Mogelijk gooit de tweede (vermoedelijke) voorzitterskandidaat hogere ogen. Zijn naam luidt Martin Bosma. Hij is al vaker kandidaat geweest. Toen bleek hij voor spek en bonen mee te doen omdat hij van de verkeerde partij was. Namelijk van de PVV, waarvoor hij al sinds 2006 in de Kamer zit. Die was destijds nog taboe.

Bosma opereert sinds enkele jaren als ondervoorzitter en dat doet hij zeker niet slecht. Hij leidt de vergaderingen strak en heeft ook gevoel voor humor, iets wat in zijn kringen niet vanzelfsprekend is. Hij lijkt dus rechtstreeks op de voorzittersstoel af te stevenen.

Wat mij betreft mag hij daarop plaatsnemen. Bosma is weliswaar een racist en Kamerlid van een foute partij, maar dat hoeft goed presteren als voorzitter niet per se in de weg te staan. Het is een hoofdzakelijk technische functie, waarin het er vooral op aankomt de vergaderorde te bewaren. Volgens mij kan hij dat wel.

Of Bosma zich inderdaad vanaf volgende week Kamervoorzitter zal mogen noemen is niettemin de vraag. De PVV staat op het standpunt dat de Kamervoorzitter altijd uit de oppositie moet komen. Dat zou in het voordeel van Van der Lee kunnen spreken, want zijn fractie zal zo goed als zeker buiten de regering blijven. Maar niet in die van een would-be regeringspartij.

Het is mij overigens niet duidelijk hoe je nu al kunt weten welke partijen straks op de oppositiebankjes zullen belanden. Zeker niet als die fracties van enige omvang zijn en dus een rol kunnen spelen in de kabinetsformatie. De uitkomst van dat proces laat immers waarschijnlijk nog een hele tijd op zich wachten.

Los daarvan neem ik aan dat Wilders Bosma nodig heeft als minister, of wellicht als fractievoorzitter, mocht dat kabinet- Wilders er ooit komen. Eigenlijk geef ik dus helemaal niet zo veel voor de papieren van Bosma.

De derde kandidaat dan. Dat is (opnieuw naar verwachting) Roelien Kamminga van de VVD. Zij is pas sinds 2021 Kamerlid en een stuk jonger dan Van der Lee en Bosma. Heel veel ervaring heeft ze met andere woorden niet. Daar staat tegenover dat zij deel uitmaakt van een categorie die al tijden de voorzittershamer hanteert: vrouwen. Na Vera Bergkamp, Khadija Arib, Anouchka van Miltenburg en Gerdie Verbeet zullen de Kamerleden toch wel weer een vrouw kiezen? De helft van de kiezers is tenslotte van dat geslacht en Kamervoorzitter is een prestigieus ambt.

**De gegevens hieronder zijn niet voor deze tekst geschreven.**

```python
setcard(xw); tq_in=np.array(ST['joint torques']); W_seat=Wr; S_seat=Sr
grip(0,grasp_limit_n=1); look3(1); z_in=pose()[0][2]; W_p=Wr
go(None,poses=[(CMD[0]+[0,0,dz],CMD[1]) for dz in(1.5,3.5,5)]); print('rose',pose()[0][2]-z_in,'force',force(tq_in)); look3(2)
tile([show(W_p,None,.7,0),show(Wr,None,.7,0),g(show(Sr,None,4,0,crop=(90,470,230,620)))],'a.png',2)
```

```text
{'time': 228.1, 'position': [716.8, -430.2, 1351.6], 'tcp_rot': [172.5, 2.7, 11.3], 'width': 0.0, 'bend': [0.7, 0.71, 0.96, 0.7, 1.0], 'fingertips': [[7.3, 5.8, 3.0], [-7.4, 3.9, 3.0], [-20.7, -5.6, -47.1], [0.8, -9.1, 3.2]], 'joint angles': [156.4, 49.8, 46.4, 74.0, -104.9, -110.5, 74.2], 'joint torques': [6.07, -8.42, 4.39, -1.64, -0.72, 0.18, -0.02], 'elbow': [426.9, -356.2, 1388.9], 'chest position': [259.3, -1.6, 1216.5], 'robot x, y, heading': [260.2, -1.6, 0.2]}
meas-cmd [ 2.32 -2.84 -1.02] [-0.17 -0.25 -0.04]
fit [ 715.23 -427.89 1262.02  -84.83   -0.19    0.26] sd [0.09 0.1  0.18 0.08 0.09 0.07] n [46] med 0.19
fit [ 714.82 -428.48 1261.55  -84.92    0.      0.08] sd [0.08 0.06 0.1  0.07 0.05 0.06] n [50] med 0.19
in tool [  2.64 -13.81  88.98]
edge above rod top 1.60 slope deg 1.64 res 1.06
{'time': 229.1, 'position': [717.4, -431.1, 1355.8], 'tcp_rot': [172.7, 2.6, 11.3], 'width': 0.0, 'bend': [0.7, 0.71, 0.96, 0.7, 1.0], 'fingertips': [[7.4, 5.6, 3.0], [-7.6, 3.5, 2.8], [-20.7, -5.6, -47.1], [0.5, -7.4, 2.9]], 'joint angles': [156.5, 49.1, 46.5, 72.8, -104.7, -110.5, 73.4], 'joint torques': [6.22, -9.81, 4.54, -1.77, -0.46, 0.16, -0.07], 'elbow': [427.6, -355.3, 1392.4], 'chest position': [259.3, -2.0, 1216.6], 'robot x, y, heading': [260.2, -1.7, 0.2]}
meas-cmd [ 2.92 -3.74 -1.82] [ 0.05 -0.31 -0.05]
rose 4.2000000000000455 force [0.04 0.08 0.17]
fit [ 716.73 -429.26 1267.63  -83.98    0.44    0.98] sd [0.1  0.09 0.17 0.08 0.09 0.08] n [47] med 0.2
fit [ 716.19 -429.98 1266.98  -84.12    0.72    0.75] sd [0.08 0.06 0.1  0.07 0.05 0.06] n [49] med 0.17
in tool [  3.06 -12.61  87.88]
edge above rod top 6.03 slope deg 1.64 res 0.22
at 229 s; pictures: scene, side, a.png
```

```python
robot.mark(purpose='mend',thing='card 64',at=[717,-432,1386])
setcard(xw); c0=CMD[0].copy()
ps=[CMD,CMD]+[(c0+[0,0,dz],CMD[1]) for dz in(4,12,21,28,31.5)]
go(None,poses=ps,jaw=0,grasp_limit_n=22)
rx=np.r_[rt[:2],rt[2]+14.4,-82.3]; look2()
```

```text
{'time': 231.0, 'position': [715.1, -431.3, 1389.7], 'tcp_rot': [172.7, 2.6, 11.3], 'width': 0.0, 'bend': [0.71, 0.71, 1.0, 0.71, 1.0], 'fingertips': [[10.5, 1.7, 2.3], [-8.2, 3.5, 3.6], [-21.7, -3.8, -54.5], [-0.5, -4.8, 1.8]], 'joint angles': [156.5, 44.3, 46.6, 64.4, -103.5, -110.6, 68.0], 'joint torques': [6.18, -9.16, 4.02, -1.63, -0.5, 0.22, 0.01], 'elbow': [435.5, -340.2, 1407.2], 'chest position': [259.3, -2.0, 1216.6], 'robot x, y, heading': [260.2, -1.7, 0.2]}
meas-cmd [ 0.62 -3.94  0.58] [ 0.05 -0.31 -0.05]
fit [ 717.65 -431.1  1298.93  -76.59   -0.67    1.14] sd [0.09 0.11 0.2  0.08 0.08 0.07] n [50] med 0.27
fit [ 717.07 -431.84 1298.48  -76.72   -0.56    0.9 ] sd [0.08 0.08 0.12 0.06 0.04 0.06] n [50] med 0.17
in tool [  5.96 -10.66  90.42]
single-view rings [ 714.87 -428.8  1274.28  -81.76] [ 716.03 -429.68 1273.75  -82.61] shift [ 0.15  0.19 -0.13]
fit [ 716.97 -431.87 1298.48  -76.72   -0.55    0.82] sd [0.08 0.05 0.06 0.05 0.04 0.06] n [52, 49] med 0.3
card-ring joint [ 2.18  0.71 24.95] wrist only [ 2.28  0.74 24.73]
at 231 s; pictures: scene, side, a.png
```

Bovendien is Kamminga als VVD’er volgens de huidige stand van zaken alleen lid van een gedoogpartij. Dat is toch wat anders dan bij het echte regeringskamp te horen.

Bosma en Kamminga hebben zich nog niet officieel gekandideerd. Zij ‘denken nog na’, zeggen ze. Dat kunnen ze doen tot dinsdag.